The Yorke Peninsula is a haven for cold-sea wreck diving. There are over 85 shipwrecks off the coastline, with the Zanoni wreck being one of the most interesting of these remains.
Links to the past
There are many other activities to engage in, such as visiting the many historical sites of interest in and around the copper region. The Copper Triangle, which consists of the towns Kadina, Wallaroo, and Moonta, all have copper mines and dugouts where the Cornish settlers lived out their rudimentary lives. Today there are museums to pay homage to their traditions, as well as aboriginal sites that can be visited.
The Kernewek Lowender festival, meaning ‘Cornish happiness’, is a living link to the culture of the past and attracts over 30,000 visitors to several locations in the Copper Triangle. Cornish pasties are also left over from history’s pages, and they are still as popular today as ever in the local bakeries.
The pasties traditionally had a distinctive large flange on the top so the miners could hold them while they eat; their filthy fingers would not soil the pasty, and the flange would be discarded when they were finished.
If you’ve had your fill of Cornish pasties and want to try some local fresh seafood, most people head down to Marion Bay to have a meal at the Marion Bay Tavern, or the Inland Sea restaurant, both with menus that showcase local seafood and beef steaks. Marion Bay is another tranquil and beautiful beach to visit while you are there.
Apart from a few new food and accommodation establishments popping up here and there, not much has changed since my childhood in the 1980s. One new curious addition, however, and always a big draw-card for youngsters and a conversation piece for adults, is the Wattle Point Wind Farm, just a five-minute drive south of Edithburgh.
Visitors can get a close view of these 55 massive turbines and learn about green energy from the information boards. The giant spokes jut out of the eerie, flat land, making the scene look even more strange and mysterious.
A landscape of contrasts and solitude
I admit, the wide-open and decidedly dry plain of the Yorke Peninsula does leave a slightly eerie impression. When I think back to family holidays in Edithburgh, I can remember the typical scene outside the car window of sweeping fields of canary yellow contrasting the blue sky, the tumbling-down ruins, the stone fences, the long and straight dirt roads...and space.

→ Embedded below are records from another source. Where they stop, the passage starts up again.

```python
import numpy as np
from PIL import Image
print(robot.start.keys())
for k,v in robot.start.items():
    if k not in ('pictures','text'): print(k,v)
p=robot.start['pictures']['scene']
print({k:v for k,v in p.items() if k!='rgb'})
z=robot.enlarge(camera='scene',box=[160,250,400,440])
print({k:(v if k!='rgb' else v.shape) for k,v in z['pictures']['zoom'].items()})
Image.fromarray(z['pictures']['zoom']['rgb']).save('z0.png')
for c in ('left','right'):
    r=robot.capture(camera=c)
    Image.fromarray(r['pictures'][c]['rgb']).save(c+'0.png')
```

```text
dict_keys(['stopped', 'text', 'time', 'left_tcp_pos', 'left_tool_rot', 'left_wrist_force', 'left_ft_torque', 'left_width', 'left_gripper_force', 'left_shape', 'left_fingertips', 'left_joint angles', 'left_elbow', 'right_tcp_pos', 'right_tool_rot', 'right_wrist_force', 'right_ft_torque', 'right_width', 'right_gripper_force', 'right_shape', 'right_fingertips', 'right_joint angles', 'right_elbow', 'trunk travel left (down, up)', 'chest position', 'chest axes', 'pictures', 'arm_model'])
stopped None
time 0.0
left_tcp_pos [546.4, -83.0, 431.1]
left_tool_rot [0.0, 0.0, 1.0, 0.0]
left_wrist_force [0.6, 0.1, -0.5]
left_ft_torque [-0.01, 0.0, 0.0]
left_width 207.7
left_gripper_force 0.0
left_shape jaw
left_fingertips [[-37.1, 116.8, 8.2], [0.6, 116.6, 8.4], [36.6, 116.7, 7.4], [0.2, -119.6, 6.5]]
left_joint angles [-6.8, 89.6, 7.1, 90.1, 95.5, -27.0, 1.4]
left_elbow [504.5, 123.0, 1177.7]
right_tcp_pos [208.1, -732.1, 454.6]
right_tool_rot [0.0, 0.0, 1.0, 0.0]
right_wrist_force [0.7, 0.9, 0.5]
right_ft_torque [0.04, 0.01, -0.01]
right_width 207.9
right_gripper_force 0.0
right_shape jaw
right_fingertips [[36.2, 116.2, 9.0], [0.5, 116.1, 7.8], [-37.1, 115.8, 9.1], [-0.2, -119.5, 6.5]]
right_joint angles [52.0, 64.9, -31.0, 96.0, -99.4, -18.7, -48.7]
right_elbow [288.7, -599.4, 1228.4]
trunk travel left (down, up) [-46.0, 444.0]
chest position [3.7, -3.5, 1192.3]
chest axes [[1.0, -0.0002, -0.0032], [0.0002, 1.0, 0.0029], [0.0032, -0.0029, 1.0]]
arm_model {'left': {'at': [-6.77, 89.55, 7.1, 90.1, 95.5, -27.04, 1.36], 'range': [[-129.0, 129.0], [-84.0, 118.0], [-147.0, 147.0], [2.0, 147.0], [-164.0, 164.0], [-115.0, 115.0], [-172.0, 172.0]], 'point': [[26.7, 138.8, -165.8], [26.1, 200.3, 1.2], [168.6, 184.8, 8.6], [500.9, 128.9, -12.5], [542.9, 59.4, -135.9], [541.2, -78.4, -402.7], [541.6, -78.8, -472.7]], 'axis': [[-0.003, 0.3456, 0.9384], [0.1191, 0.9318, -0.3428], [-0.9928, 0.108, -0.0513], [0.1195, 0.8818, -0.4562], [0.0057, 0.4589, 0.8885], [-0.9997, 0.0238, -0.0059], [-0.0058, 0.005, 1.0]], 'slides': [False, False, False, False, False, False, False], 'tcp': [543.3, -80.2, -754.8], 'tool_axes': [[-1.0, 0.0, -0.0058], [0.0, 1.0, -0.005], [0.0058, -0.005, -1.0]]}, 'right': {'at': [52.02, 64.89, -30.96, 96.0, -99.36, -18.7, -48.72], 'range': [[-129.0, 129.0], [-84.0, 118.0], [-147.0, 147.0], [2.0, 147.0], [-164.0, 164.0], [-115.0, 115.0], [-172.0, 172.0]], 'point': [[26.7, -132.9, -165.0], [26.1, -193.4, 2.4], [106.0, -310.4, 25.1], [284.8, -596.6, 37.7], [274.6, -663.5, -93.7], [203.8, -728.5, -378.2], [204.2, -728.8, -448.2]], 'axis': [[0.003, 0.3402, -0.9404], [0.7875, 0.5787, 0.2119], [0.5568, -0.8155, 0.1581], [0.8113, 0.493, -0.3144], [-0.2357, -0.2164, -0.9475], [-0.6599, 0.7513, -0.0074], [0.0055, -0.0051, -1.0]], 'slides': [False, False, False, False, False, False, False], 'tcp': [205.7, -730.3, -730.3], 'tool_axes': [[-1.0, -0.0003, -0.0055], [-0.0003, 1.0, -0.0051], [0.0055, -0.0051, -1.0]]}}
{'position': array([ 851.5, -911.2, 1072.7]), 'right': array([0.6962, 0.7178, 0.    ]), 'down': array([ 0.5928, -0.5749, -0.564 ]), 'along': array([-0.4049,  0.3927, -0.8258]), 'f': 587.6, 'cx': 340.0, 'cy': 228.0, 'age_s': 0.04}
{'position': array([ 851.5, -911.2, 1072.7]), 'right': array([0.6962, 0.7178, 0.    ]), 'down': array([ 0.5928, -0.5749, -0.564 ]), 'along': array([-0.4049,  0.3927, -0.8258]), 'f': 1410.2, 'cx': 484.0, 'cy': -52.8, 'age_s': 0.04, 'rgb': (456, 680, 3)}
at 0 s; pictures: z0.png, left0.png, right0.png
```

To an untrained eye, this landscape may look barren and desolate. To me, it encapsulates a rustic beauty infused with history’s ghosts, and of restful solitude.
Is this feeling I have of this flat, brown land simply nostalgia? Or is there a genuine allure that exists outside of my childhood memories, such as what is poignantly described by Colin Thiele, a South Australian writer, in the coming-of-age novel Sun on the Stubble?
Perhaps it’s the lack of theme parks, or the lack of the colour green that keeps this place quiet. On the bright side, though, it has no booming tourist trade or any cheap and tasteless tourist trappings, and that’s something I hope never changes.
Instead, what you get are friendly, rustic townships dotted along the 300 or so miles of picturesque, undeveloped coastline. The grain crops as far as the eye can see are a living symbol of the struggle to tame the dry, brown land of Australia. And there’s the gorgeous cobalt ocean all around, which tries in vain to quench the thirsty land — yet isn’t able to.
On returning to this region again as an adult with my own children, I am reminded of the treasures of the rustic tranquility without distraction. Yorke Peninsula is an idyllic place to experience the unique spirit of South Australia. And for nature lovers and adventurers, it’s a place that invites you to get close to the sheer harshness and beauty of the natural world down under.